Même constat chez le président du PSD BASSIRA, Mohamed BEN OMAR, ministre de l’emploi. Il se trouve dans la même région que Bazoum Mohamed que tous deux considèrent comme étant leurs fiefs légitimes. Chacun est dans une opération de charme qui vise a rassuré les militants encore fidèles et pourquoi pas débaucher les militants des partis adverses. A ce niveau, le candidat du PNDS TARAYYA semble avoir une longueur d’avance. Bazoum Mohamed se base sur l’héritage de son parrain, le président de la République Isssoufou Mahamadou qui est à second et dernier mandat et qui a décidé de respecter la constitution en ne briguant pas un troisième mandat. Mohamed Ben Omar également vante le mérite de la renaissance dont  il est aussi comptable pour avoir soutenu et travailler aux côtés du président Issoufou, mais peut aussi apporter une amélioration si les nigériens lui donne leur suffrage.

Ibrahim Yacouba : l’opposant qui dérange 

À la suite de ces deux candidats de la majorité, on retrouve le bouillant président du MPN KISHIN KASSA, Ibrahim YACOUBA qui va de région en région de hameaux en hameaux pour vendre son programme et ses qualités d’homme aux valeurs  intrinsèques et dénoncer la mauvaise gouvernance qui caractérise la gestion du président Issoufou Mahamadou, lui qui sous cette mandature a successivement été son Directeur de cabinet adjoint, son ministre des transports et ensuite ministre des affaires étrangères avant d’être éjecté du gouvernement.  Pour avoir réussi à hisser son parti comme 4ème force politique du pays, Ibrahim  Yacouba croit en ses chances en 2021 d’où son dynamisme dans la conquête de potentiels électeurs dans les rangs des mécontents de la renaissance.

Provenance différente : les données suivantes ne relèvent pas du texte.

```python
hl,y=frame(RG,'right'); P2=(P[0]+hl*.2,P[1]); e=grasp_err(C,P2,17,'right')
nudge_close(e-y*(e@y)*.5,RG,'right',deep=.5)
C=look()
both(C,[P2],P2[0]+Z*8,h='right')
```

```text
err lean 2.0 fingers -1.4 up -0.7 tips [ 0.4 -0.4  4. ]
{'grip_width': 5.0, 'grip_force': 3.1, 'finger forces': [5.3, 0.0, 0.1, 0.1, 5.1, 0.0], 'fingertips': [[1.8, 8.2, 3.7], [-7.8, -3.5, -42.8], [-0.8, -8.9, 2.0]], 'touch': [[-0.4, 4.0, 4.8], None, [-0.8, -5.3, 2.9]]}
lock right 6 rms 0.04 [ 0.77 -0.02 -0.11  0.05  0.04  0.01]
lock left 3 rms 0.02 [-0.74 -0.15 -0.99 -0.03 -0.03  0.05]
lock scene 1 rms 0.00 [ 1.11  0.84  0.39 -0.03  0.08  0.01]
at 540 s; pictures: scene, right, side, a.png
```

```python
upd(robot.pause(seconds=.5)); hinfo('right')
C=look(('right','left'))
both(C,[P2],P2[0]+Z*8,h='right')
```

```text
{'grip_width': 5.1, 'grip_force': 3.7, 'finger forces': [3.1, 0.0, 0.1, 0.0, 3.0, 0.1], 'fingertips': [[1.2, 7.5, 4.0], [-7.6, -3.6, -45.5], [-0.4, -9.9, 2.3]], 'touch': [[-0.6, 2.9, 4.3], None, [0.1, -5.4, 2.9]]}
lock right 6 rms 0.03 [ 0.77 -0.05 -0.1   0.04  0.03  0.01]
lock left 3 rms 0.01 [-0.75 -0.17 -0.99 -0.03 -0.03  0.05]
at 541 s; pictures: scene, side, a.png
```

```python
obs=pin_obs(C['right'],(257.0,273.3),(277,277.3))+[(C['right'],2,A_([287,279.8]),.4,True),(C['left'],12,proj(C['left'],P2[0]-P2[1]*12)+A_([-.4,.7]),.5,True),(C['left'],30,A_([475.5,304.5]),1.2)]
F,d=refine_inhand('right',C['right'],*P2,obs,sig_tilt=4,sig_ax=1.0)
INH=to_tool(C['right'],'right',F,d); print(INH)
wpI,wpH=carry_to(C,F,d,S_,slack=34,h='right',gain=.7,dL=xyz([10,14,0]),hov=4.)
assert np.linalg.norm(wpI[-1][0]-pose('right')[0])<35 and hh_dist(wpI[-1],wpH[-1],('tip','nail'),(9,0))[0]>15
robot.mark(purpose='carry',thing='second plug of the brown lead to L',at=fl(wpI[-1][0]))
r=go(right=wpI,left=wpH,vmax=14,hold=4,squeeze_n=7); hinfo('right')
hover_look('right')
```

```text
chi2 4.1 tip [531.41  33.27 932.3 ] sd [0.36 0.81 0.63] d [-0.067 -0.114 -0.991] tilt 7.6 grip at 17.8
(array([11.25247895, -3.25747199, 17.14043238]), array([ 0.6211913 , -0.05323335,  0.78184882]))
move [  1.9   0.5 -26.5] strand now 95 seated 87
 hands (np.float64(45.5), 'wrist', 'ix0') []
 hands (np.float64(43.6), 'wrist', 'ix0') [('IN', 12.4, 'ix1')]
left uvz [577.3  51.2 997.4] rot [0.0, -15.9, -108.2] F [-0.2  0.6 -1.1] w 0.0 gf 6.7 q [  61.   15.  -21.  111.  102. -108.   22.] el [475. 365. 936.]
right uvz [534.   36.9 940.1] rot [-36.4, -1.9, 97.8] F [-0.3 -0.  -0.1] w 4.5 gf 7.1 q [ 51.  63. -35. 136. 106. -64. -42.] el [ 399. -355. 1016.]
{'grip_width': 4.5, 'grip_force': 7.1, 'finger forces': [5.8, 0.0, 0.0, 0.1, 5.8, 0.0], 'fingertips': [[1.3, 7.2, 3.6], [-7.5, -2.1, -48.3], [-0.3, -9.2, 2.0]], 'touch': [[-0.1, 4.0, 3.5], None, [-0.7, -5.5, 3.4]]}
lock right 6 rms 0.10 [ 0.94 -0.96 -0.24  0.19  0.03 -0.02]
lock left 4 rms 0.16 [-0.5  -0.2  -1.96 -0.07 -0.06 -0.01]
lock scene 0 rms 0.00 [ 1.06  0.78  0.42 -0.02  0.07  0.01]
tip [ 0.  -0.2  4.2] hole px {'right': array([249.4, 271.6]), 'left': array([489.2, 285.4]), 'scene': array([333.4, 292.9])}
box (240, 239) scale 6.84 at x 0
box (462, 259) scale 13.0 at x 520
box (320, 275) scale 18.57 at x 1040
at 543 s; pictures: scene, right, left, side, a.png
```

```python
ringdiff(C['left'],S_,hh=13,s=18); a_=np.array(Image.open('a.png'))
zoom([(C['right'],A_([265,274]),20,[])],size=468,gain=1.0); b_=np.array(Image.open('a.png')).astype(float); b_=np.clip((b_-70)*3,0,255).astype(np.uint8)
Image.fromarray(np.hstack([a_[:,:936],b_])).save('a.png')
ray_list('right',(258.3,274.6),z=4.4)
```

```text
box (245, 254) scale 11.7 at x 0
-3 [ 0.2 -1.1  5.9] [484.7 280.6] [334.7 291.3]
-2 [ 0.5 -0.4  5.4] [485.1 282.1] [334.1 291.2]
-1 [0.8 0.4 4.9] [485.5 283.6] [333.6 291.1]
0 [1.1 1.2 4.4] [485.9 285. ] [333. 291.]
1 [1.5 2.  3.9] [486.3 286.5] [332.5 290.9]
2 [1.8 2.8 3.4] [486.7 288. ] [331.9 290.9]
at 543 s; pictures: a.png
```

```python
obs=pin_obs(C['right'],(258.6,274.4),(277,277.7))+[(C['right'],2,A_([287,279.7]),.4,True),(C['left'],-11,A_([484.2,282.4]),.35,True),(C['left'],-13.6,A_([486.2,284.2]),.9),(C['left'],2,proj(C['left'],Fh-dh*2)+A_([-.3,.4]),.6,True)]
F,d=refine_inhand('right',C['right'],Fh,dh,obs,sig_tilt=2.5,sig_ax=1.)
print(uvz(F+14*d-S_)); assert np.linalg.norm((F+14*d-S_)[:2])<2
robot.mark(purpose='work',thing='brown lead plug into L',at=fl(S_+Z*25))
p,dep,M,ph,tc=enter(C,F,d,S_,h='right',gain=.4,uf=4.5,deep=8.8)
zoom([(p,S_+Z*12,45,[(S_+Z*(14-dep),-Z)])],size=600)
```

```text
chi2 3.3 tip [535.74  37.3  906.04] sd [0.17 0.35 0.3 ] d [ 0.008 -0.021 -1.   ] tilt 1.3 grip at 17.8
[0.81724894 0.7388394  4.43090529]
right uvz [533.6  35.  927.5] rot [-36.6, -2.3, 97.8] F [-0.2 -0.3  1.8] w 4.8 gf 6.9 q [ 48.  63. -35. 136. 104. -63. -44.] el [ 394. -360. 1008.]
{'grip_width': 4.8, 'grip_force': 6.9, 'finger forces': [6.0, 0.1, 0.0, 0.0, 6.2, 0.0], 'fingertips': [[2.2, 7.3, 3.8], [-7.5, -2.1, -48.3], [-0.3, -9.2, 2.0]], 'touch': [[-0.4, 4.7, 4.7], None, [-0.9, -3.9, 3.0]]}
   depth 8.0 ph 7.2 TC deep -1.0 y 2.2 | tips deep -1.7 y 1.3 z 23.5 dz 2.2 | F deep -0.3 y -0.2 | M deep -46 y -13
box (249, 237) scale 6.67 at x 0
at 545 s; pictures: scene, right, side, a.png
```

Mahamane Ousmane : l’heure de la revanche 

Un autre candidat qui se trouve en campagne, c’est l’infatigable Mahamane OUSMANE, le premier Président démocratiquement élu comme on l’appelle affectueusement. Le porte flambeau du RDR TCHENJI et du MNRD HANKOURI, estime que c’est c’est l’heure pour lui de prendre sa revanche. Il a pris son bâton de pèlerin  pour un périple à l’intérieur du pays pour non seulement enraciné davantage le parti avec ses fondateurs et déclinés sont programme en 7 points pour les élections présidentielles de 2021.

Une CENI qui observe 

Tous ces candidats enflamment ces derniers temps les réseaux sociaux et les médias de la place au grand dam de la Commission Electorale Nationale (CENI), dont le président Me ISSAKA SOUNNA est pourtant réputé être un homme de rigueur, de principe qui n’est pas d’ailleurs à sa première expérience d’organisation d’élections au Niger et d’expertise à l’internationale.

Lumana : le syndrome de la division 

Pendant ce temps, les autres partis sur l’échiquier politique tentent tant bien que mal à se faire entendre sur les réseaux sociaux et le parti du chef de file de l’opposition le MODEN LUMANA AFRICA de HAMA AMADOU en exil se déchire davantage. Les deux ailes qui se sont malheureusement illustrées à travers deux congrès parallèles, l’un à Dosso et l’autre à Niamey et disent œuvrer pour l’avènement de leur leader à la tête du pays en 2021 enterrent de plus en plus la 2ème force politique du pays compromettant ainsi les chances du parti à obtenir un bon score à l’occasion des prochaines consultations électorales.

© IciNiger (ABDOULKARIM Mahamadou)

2 Commentaires le Niger : un parfum de campagne électorale avant date sous le regard impuissant de la CENI.

  1. Djibo kadri // 19/08/2019 á 07:45 // Répondre

    aux hommes politiques soyez juste dans vos actions car tôt ou tard vous allez rendre compte non pas aux peuple nigériens mais a allah le tout puissants merci

  2. Aboubacar Sidi Sidi // 19/08/2019 á 14:34 // Répondre

    Quand les gens cherchent un poste politique pour un intérêt personnel alors la conséquence sera désastreuse. La CENI reste muette face à ces genres de pratique politique hors les dispositions parce qu’elle ne possède pas toute sa puissance.